NASCAR lifted its suspension of Kurt Busch on Wednesday and ruled the former champion can compete in the title Chase should he qualify.

Busch missed the first three races of the season when NASCAR suspended him over an alleged domestic assault on his ex-girlfriend, but the Delaware attorney general last week declined to charge him for the September incident with Patricia Driscoll.

NASCAR said Busch remains under indefinite probation, but had complied with its reinstatement requirements.
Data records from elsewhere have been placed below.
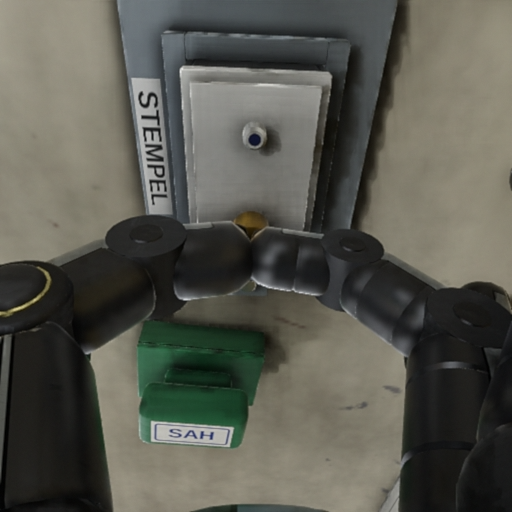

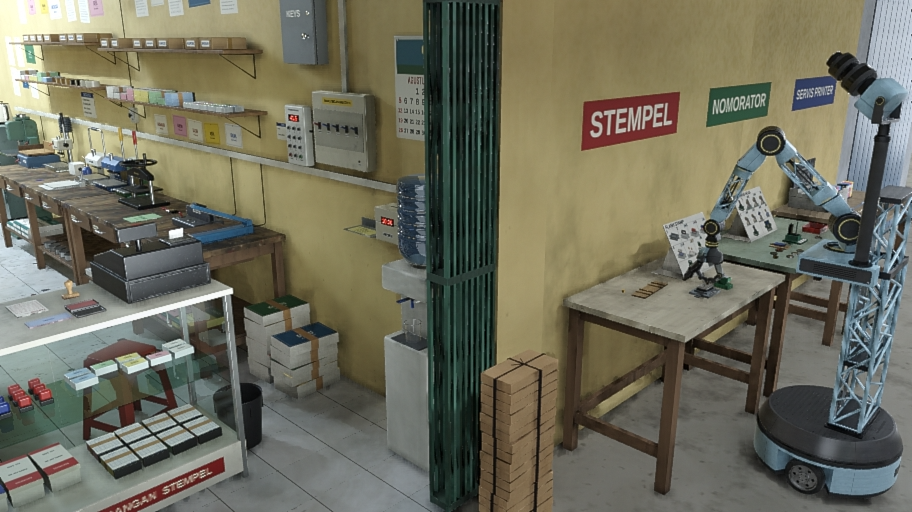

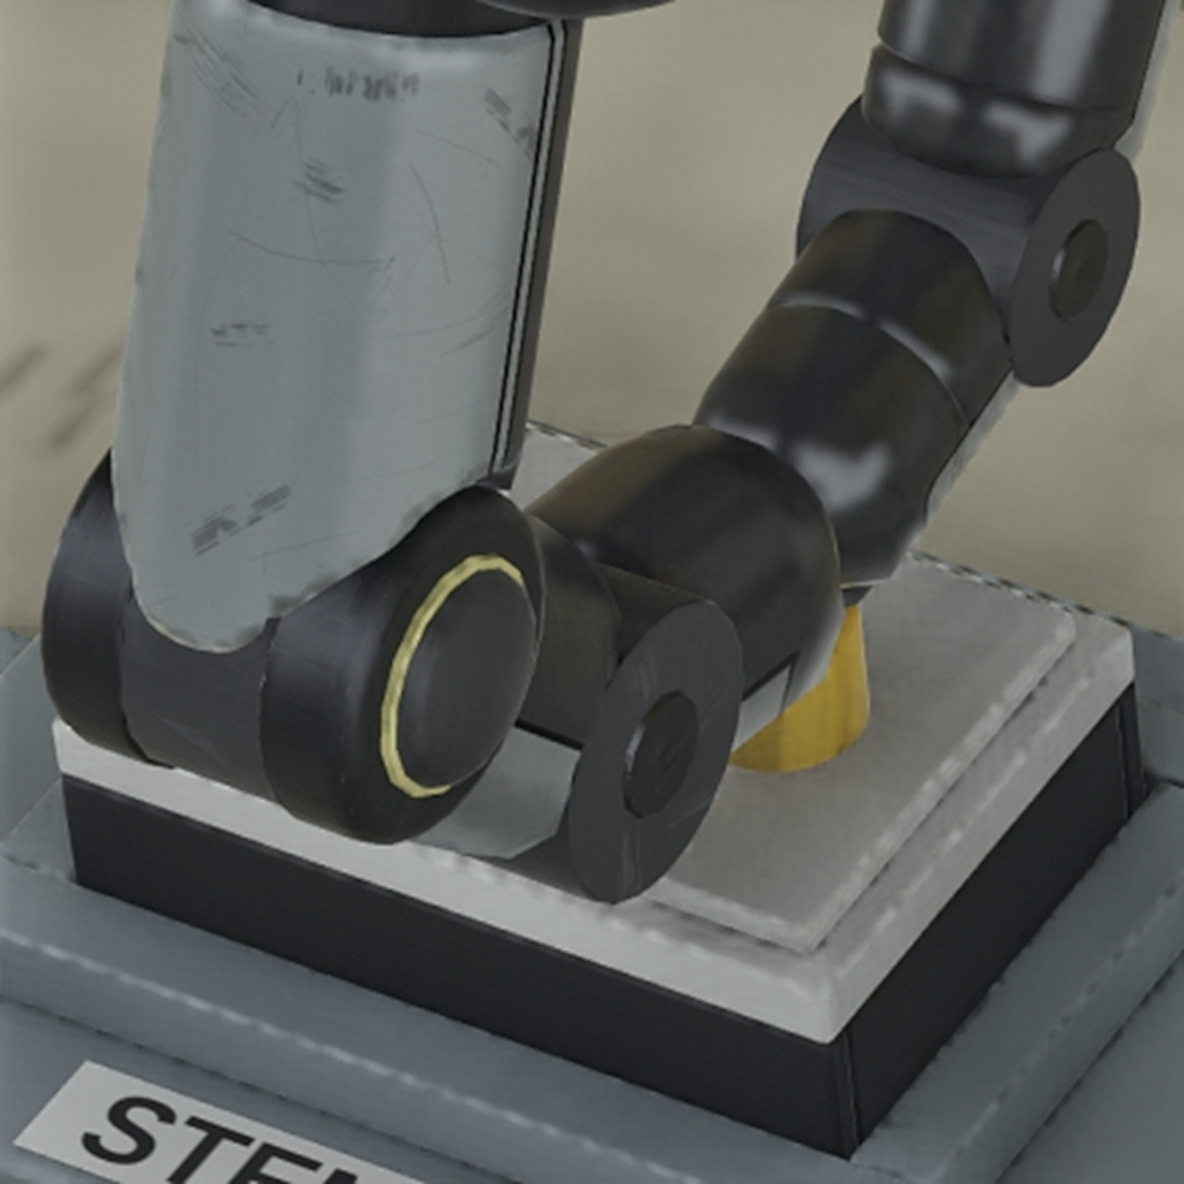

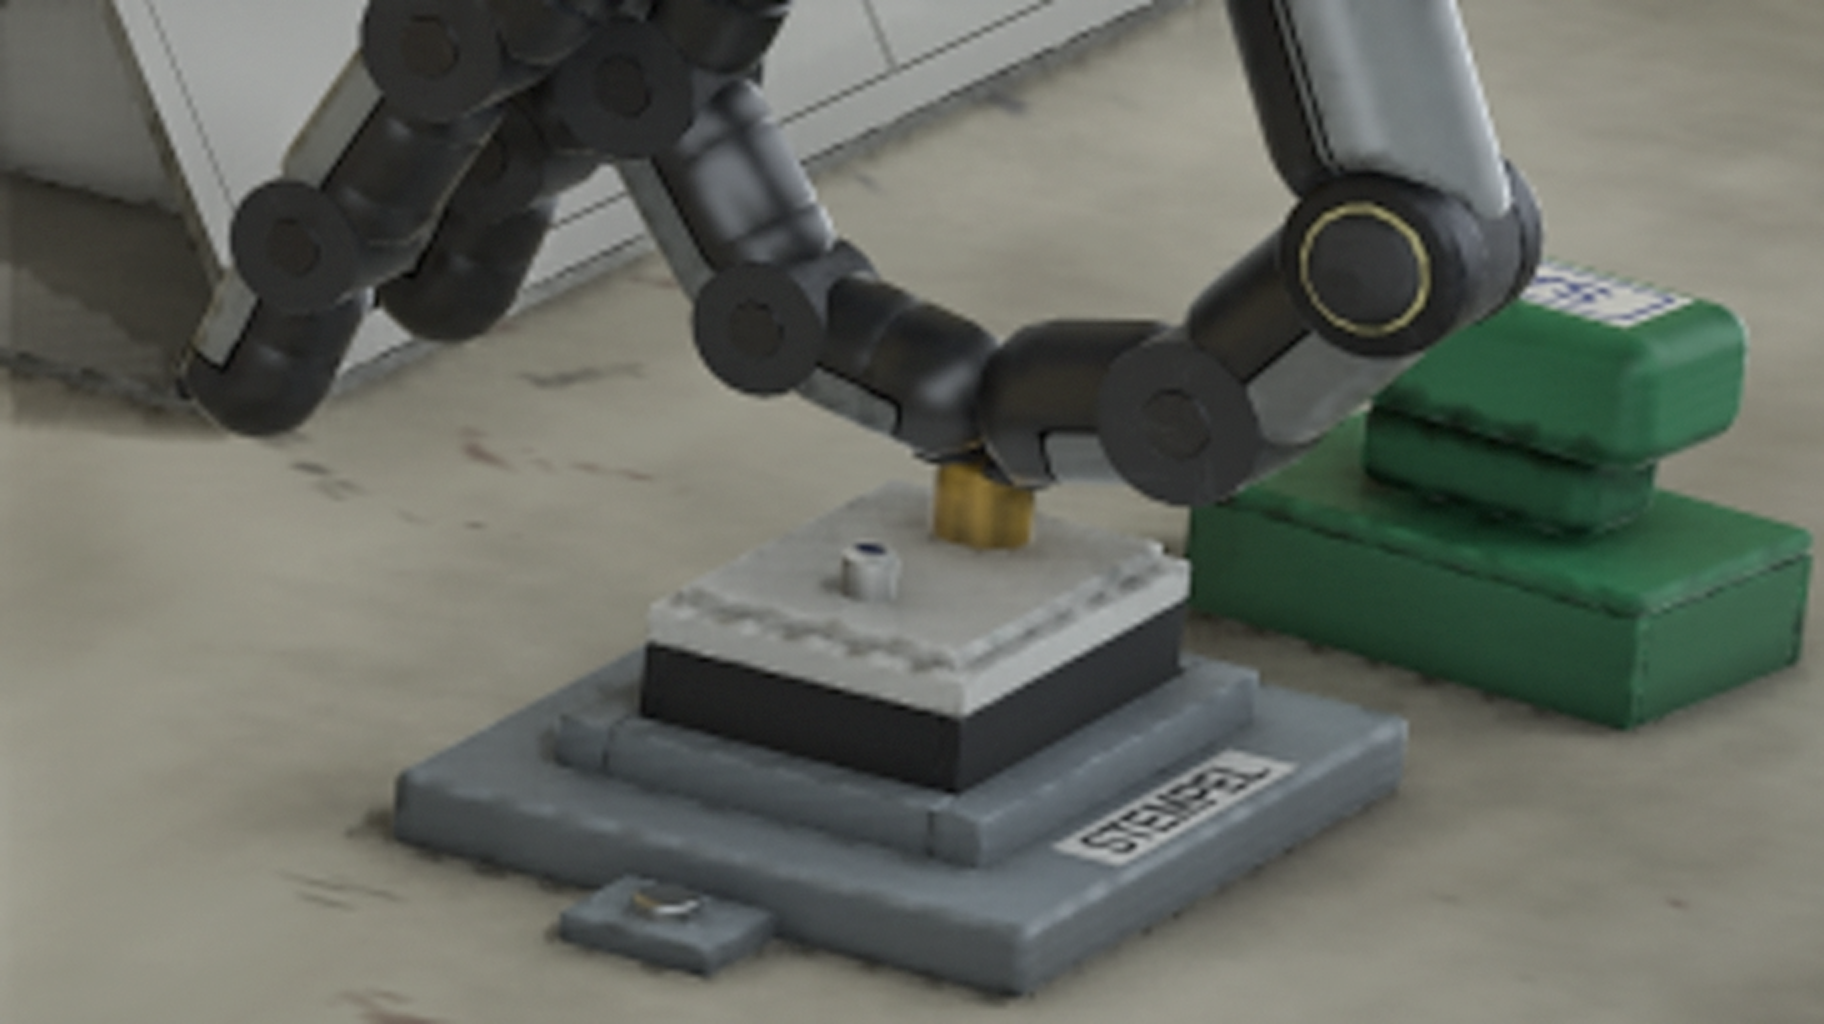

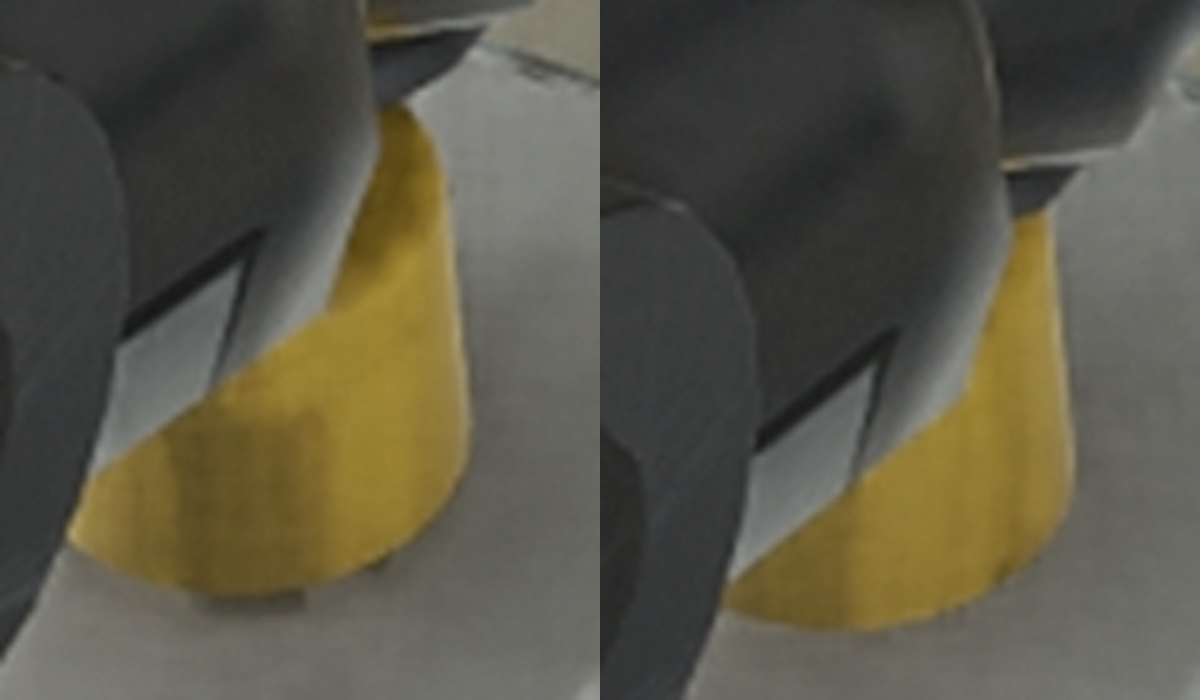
“We have made it very clear to Kurt Busch our expectations for him moving forward, which includes participation in a treatment program and full compliance with all judicial requirements as a result of his off-track behavior,” NASCAR executive vice president Steve O’Donnell said.

O’Donnell said when it became clear Busch would not be charged, it “removed a significant impediment” to his reinstatement.

“He has fully complied with our reinstatement program during his suspension and the health care expert who conducted his evaluation recommended his immediate return,” O’Donnell said.


Busch will return to his Stewart-Haas Racing team this weekend at Phoenix.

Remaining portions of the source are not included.